Win rates recovered a bit in the late 1990s before dipping again, though not as consistently or precipitously. In 2009, plaintiffs prevailed in only 35 percent of the civil cases in federal court that ended in any kind of judicial determination, including dismissal, summary judgment, default judgment or judgment after a jury verdict. That 2009 rate, according to Lahav and Siegelman, is a drop of more than 50 percent from plaintiffs’ success rate in 1985. If plaintiffs had continued to prevail at 1985 rates across the 24 years the professors evaluated, they would have won 377,000 more cases than they actually did.

So what accounts for a drop Lahav and Siegelman call “astonishing”? That’s the mystery: As the professors explain in the paper, entitled “The Curious Incident of the Falling Win Rate,” there’s no single, testable explanation for the dramatic decrease in favorable outcomes for plaintiffs. And that itself is a reason to worry about what the change means.
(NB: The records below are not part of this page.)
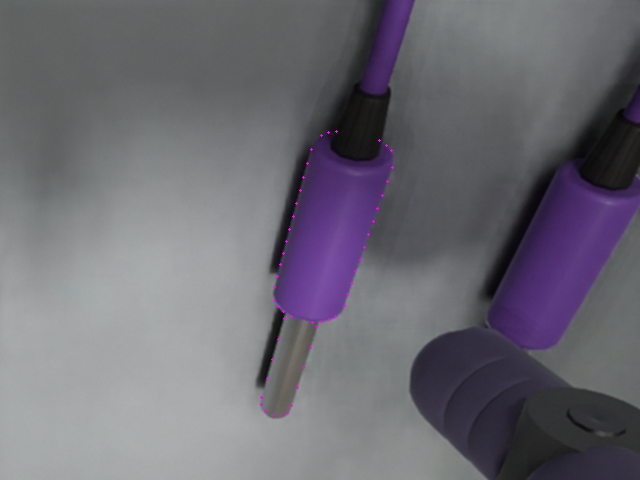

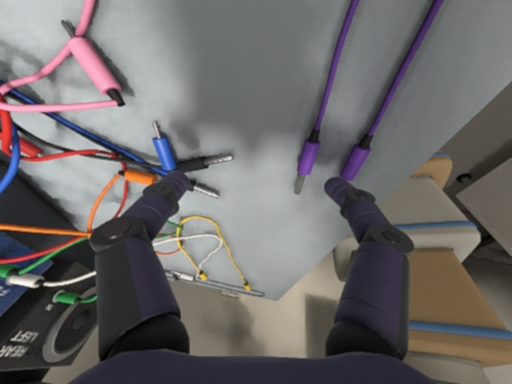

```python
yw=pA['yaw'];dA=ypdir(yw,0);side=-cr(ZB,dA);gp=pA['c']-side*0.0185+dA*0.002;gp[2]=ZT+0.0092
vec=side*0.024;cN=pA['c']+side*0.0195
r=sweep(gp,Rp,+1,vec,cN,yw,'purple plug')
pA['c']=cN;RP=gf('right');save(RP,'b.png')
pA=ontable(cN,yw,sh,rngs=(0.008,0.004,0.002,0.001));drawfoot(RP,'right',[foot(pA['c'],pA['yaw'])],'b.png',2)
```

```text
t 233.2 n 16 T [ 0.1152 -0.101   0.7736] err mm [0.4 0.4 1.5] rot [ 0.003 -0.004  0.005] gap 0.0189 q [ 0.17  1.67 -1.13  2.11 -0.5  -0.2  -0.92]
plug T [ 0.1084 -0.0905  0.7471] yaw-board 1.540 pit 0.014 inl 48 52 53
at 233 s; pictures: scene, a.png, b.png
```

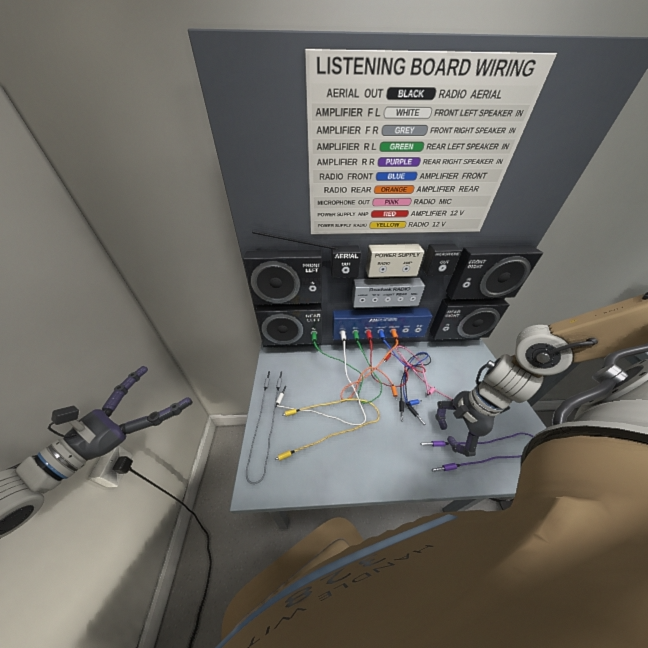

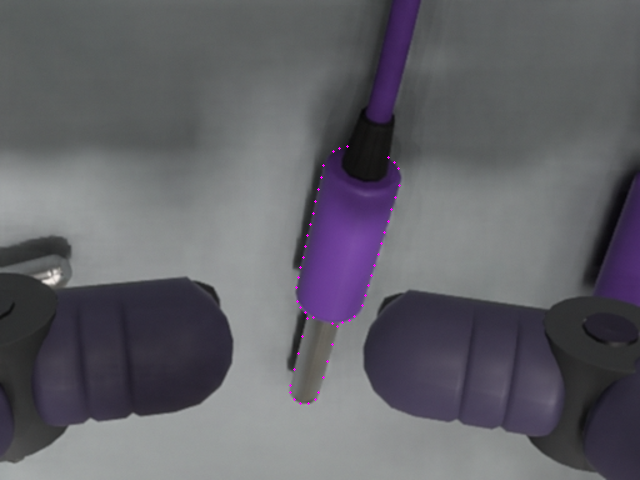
“A significant puzzle remains unsolved,” the professors wrote. “We are not arguing that the win rate is ‘too high’ or ‘too low.’ Instead, we are pointing out that something or things caused the win rate to change, and depending on the nature of that cause or causes, we may have grounds for concern. If, for example, the changing win rate is caused by exogenous changes such as new, more restrictive laws or procedures, the change itself would not be a cause for concern, although one might question its normative desirability. If judges suddenly became more defendant-friendly, we might think about the falling win rate quite differently.”